The Accounting Review 2023 98(7), 153-183
ABSTRACT For a broad sample of firms, we use structural equations modeling to construct latent variables for real-action aggressiveness and reporting policy aggressiveness. We estimate the association between the latent variables and the associations of each latent variable with shareholder payoffs (returns) and CEO payoffs (annual compensation to the CEO position). Results show the two types of aggressiveness are positively correlated but have different associations with the payoffs we consider. Greater policy-choice aggressiveness is associated with higher returns and compensation; the opposite is true for greater real-action aggressiveness. We find a positive association between policy-choice aggressiveness and restatement likelihood. Compared with nonrestatement firms, abnormal returns of restatement firms with aggressive policy choices are larger in the pre-restatement period and lower in the post-restatement period. Negative returns at the restatement announcement do not, on average, eliminate long-run (multi-year) positive returns of the pre-restatement period or of the period whose results are restated. JEL Classifications: M40; M41.

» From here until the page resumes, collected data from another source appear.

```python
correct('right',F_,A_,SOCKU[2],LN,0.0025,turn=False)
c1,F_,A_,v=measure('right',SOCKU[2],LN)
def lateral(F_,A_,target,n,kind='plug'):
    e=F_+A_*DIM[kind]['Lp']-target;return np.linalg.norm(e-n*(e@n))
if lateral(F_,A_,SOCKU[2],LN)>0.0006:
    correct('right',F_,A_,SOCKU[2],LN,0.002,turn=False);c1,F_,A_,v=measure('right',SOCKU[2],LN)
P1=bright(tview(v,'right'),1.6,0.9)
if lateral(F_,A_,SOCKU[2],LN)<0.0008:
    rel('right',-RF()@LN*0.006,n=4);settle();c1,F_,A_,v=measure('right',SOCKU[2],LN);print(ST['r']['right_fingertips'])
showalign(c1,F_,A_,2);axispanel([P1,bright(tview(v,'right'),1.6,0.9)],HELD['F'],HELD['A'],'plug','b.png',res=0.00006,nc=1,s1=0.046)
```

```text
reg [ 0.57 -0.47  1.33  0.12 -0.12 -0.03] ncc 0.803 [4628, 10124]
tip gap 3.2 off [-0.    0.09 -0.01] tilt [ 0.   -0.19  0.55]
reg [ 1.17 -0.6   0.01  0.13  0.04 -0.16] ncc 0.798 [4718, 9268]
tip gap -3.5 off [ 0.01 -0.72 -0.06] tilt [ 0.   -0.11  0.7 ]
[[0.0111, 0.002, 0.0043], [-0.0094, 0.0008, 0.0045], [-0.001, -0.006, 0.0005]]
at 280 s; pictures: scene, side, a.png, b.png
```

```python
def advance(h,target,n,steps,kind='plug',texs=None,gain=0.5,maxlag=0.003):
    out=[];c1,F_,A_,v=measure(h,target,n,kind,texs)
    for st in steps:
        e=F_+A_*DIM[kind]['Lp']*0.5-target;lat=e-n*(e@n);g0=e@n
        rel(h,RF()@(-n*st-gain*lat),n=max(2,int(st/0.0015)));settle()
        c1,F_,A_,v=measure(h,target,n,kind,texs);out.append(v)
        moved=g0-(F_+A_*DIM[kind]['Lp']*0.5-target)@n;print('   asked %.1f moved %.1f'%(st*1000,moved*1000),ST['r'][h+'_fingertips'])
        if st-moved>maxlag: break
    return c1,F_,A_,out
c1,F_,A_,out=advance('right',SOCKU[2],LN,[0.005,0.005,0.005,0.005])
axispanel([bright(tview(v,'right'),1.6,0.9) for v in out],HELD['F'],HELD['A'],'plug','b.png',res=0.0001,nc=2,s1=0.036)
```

Direct and Mediated Associations among Earnings Quality, Information Asymmetry, and the Cost of Equity

The Accounting Review 2012 87(2), 449-482 open access
ABSTRACT Using path analysis, we investigate the direct and indirect links between three measures of earnings quality and the cost of equity. Our investigation is motivated by analytical models that specify both a direct link and an indirect link that is mediated by information asymmetry, but do not suggest which link would be more important empirically. We measure information asymmetry as both the adverse selection component of the bid-ask spread and the probability of informed trading (PIN). For a large sample of Value Line firms during 1993–2005, we find statistically reliable evidence of both a direct path from earnings quality to the cost of equity, and an indirect path that is mediated by information asymmetry, with the weight of the evidence favoring the direct path as the more important.